Most household loads are single-phase. In North America and some other countries, three-phase power generally does not enter homes. Even in areas where it does, it is typically split out at the main distribution board and the individual loads are fed from a single phase. Sometimes it is used to power electric stoves and electric clothes dryers. The three phases are typically indicated by colors which vary by country.

THREE-PHASE ELECTRIC POWER TRANSMISSION

GENERATION AND DISTRIBUTION:
At the power station, an electrical generator converts mechanical power into a set of three alternating electric currents, one from each coil (a.k.a. "winding") of the generator. The windings are arranged such that the currents vary sinusoidally at the same frequency but with the peaks and troughs of their wave forms offset to provide three complementary currents with a phase separation of one-third cycle (120° or 2π/3 radians). The generator frequency is typically 50 or 60 Hz, varying by country. (See Mains power systems for more detail.)
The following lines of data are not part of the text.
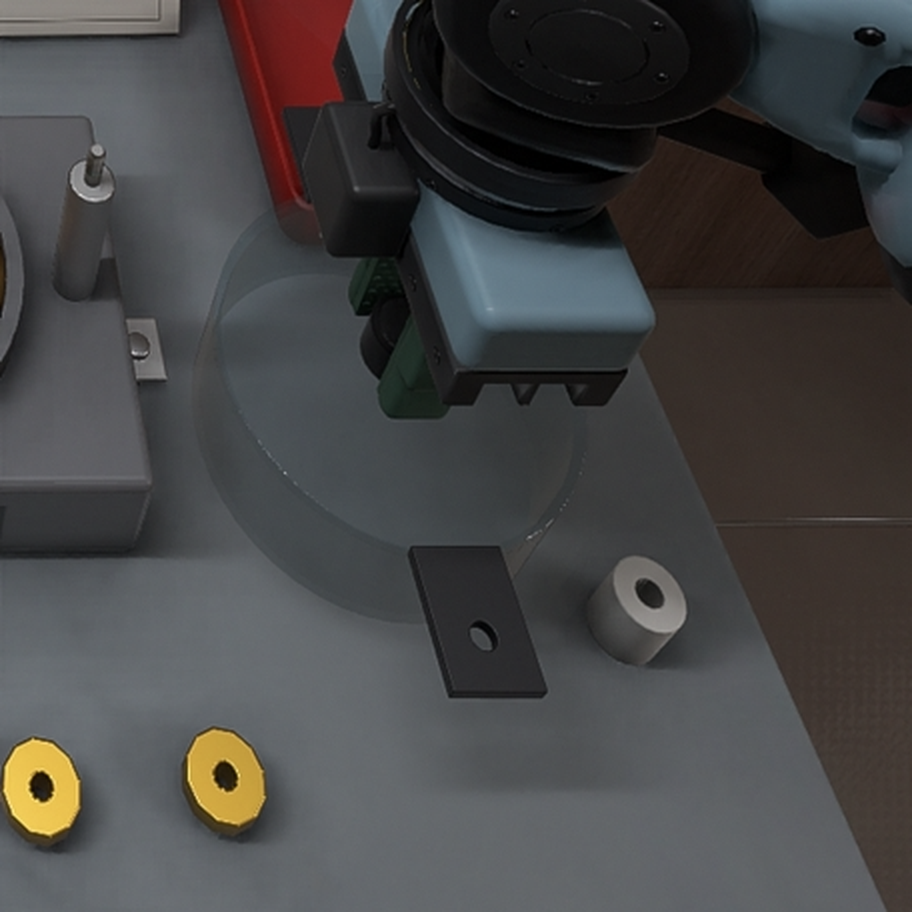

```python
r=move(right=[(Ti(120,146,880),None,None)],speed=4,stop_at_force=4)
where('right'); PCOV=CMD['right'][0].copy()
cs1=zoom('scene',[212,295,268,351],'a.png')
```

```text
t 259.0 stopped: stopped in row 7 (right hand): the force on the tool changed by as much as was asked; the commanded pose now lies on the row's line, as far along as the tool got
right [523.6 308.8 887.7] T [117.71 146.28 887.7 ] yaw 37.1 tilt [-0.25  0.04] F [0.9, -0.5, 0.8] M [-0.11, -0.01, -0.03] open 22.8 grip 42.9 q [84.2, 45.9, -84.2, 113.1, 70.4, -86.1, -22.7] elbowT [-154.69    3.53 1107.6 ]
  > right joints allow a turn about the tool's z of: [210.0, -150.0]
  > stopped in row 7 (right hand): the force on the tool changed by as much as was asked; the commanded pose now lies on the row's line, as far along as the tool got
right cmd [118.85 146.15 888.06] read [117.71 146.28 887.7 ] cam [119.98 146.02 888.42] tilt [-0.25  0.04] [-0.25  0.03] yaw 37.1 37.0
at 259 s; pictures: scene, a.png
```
Large power generators provide an electric current at a potential which can be a few hundred volts or up to about 30 kV. At the power station, transformers step this voltage up to one suitable for transmission. After numerous further conversions in the transmission and distribution network, the power is finally transformed to the standard utilization voltage for lighting and equipment. Single-phase loads are connected from one phase to neutral or between two phases. Three-phase loads such as larger motors must be connected to all three phases of the supply.

ANIMATION OF THREE-PHASE CURRENT FLOW

CONNECTING SINGLE-PHASE LOADS TO A THREE-PHASE SYSTEM:
Single-phase loads may be connected to a three-phase system in two ways. Either a load may be connected across two of the live conductors, or a load can be connected from a live phase conductor to the neutral conductor. Single-phase loads should be distributed evenly between the phases of the three-phase system for efficient use of the supply transformer and supply conductors. If the line-to-neutral voltage is a standard load voltage, for example 230 volt on a 400 volt three-phase system, single-phase loads can connect to a phase and the neutral. Loads can be distributed over three phases to balance the load. Where the line-to-neutral voltage is not the standard voltage for example 347 volts produced by a 600 V system, single-phase loads are connected through a step-down transformer.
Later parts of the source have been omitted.